Objective To compare the merit and shortage of interventional device closure of isolated secundum atrial septal defects(ASD) through cardiac catheter or chest small incision .
     Methods Retrospective analyses of the clinical results of interventional device closure of isolated secundum ASD through cardiac catheter or chest small incision for 41 patients from September 2004 to March 2007 was performed . Among them 12 patients underwent device closure of ASD through chest small incision (chest small incision group) and 29 patients underwent device closure of ASD through cardiac catheter (cardiac catheter group).

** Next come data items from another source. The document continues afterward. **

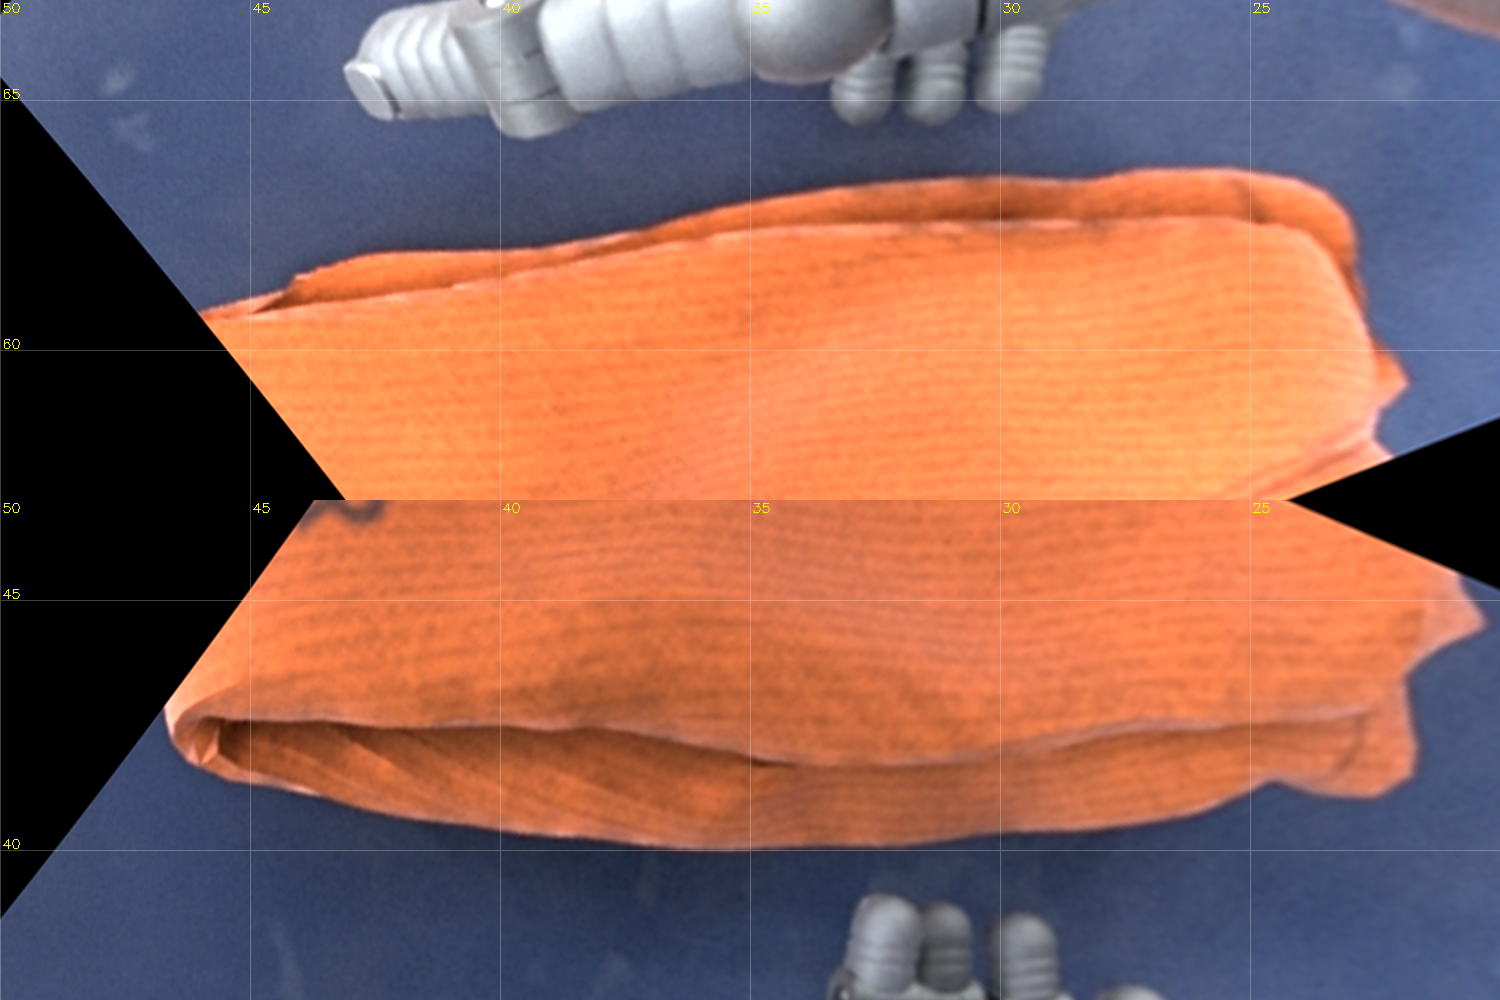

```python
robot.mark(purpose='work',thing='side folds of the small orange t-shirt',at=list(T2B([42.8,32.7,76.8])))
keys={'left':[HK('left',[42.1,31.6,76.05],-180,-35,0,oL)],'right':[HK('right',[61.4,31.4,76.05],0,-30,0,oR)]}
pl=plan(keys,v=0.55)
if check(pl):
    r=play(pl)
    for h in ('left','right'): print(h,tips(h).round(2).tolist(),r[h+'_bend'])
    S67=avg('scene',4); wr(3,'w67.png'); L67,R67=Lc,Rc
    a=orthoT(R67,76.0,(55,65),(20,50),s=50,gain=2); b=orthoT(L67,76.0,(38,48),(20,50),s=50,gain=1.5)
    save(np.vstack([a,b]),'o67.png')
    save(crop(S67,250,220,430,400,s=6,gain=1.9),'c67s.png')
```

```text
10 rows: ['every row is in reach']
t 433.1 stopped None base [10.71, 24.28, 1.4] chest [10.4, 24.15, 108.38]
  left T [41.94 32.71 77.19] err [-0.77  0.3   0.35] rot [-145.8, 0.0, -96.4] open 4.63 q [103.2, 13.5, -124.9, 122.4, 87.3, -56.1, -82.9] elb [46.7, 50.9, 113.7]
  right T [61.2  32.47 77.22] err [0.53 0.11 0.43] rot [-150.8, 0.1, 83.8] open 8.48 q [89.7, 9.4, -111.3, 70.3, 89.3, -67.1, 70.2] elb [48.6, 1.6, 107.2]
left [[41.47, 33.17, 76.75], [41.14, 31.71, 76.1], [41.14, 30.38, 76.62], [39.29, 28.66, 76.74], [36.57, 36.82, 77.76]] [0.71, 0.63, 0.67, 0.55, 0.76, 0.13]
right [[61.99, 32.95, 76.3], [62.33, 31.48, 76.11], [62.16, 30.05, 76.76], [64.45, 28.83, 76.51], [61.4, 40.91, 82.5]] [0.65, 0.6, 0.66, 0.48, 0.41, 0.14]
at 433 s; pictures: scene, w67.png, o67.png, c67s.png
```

     Results There were no deaths and blood transfusion in either group . Interventional device closure through chest small incision was successful in all 12 patients , while interventional device closure through cardiac catheter was successful in 26 of 29 cases. The mean procedure time of chest small incision group was significantly shorter than that of cardiac catheter group (76.25±20.24 VS 92.56±34.18 min, P<0.05). The mean occluder delivery times of chest small incision group was less than that of cardiac catheter group (1.0 VS 1.48±0.95 times , P<0.05). Two major complications occurred in cardiac catheter group , but no one occurred in chest small incision group . Forty-one patients were followed-up from 1 months to 30 months , all of patients were free from residual leak and occluder dislodgment.
     Conclusion Both paths can achieve secure occlusion for isolated secundum ASD with mild trauma and fast postoperative recovery and good cosmetic result. Interventional device closure of ASD through cardiac catheter involves slightly low success rate and relatively narrow indication and difficult technique whereas through chest small incision offers relatively wider indication and simple technique and higher success rate or safety.